Este miércoles, la tradicional protesta semanal de los jubilados se transformó en una movilización masiva que trascendió las reivindicaciones previsionales para convertirse en una manifestación política y social de gran alcance. Desde el Congreso Nacional hasta la Plaza de Mayo, miles de personas marcharon en defensa de sus derechos, en solidaridad con la expresidenta Cristina Fernández de Kirchner y para acompañar a los trabajadores despedidos del Hospital Posadas y al personal en lucha del Garrahan.
La marcha fue el escenario de múltiples relatos personales atravesados por la crisis económica, la pérdida de derechos y la preocupación por el rumbo institucional del país. Virginia, de 57 años, participó por primera vez junto a su esposo, un chofer jubilado: “Nos prometieron que jubilarse era disfrutar la vida, pero ahora apenas sobrevivimos”, expresó con tristeza. Ambos llevaban una remera con una ilustración hecha por su hija en señal de protesta.

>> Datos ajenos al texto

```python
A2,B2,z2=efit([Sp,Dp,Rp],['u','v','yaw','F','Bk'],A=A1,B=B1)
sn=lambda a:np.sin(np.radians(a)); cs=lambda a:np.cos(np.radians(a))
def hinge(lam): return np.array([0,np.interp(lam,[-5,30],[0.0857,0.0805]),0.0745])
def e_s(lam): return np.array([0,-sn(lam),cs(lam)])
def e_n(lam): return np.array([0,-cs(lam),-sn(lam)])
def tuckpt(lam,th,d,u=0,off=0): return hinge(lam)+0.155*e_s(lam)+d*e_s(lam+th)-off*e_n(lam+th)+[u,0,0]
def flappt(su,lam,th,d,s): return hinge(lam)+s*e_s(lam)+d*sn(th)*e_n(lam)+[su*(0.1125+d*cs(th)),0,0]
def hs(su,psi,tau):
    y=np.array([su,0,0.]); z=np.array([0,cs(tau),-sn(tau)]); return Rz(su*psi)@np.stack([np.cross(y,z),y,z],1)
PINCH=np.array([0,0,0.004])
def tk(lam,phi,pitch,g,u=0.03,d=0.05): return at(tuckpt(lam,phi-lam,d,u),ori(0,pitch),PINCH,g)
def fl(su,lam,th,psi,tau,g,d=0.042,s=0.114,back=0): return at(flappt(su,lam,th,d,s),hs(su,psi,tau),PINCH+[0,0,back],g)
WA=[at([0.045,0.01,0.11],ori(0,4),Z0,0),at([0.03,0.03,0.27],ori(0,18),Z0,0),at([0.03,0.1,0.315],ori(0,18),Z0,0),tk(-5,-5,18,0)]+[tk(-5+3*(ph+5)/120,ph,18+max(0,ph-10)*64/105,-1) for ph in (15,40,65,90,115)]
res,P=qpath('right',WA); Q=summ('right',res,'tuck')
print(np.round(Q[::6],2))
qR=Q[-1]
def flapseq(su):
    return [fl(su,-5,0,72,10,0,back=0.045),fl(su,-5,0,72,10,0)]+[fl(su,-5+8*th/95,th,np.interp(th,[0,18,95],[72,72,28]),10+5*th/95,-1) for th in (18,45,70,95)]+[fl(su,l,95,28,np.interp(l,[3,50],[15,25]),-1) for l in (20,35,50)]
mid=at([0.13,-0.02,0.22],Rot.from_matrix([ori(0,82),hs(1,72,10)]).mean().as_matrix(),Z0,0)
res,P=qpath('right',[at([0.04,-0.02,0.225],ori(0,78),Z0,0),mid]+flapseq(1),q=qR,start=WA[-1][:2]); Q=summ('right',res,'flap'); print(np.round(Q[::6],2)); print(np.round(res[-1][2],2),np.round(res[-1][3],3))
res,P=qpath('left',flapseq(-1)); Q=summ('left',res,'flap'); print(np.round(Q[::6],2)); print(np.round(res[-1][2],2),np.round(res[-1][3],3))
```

Uno de los momentos más emotivos de la jornada lo protagonizó Nelly, de 87 años, envuelta en una bandera argentina y con una imagen de Eva Perón sobre los hombros. “Cristina es la última que nos queda, la líder que representa a millones. La tenemos que cuidar entre todos”, afirmó con voz firme, mientras en la plaza se coreaba el himno nacional.
El operativo de seguridad implementado por el Ministerio de Seguridad fue nuevamente objeto de críticas. Las fuerzas federales cercaron la zona del Congreso con vallas que superaron en dimensiones a las de semanas anteriores. Sin embargo, la movilización logró avanzar y llegar hasta la Casa Rosada, donde se sumaron los reclamos del personal de salud. El Hospital Garrahan realizó un paro de 48 horas por mejoras salariales, y el Posadas denunció el despido injustificado de 110 trabajadores.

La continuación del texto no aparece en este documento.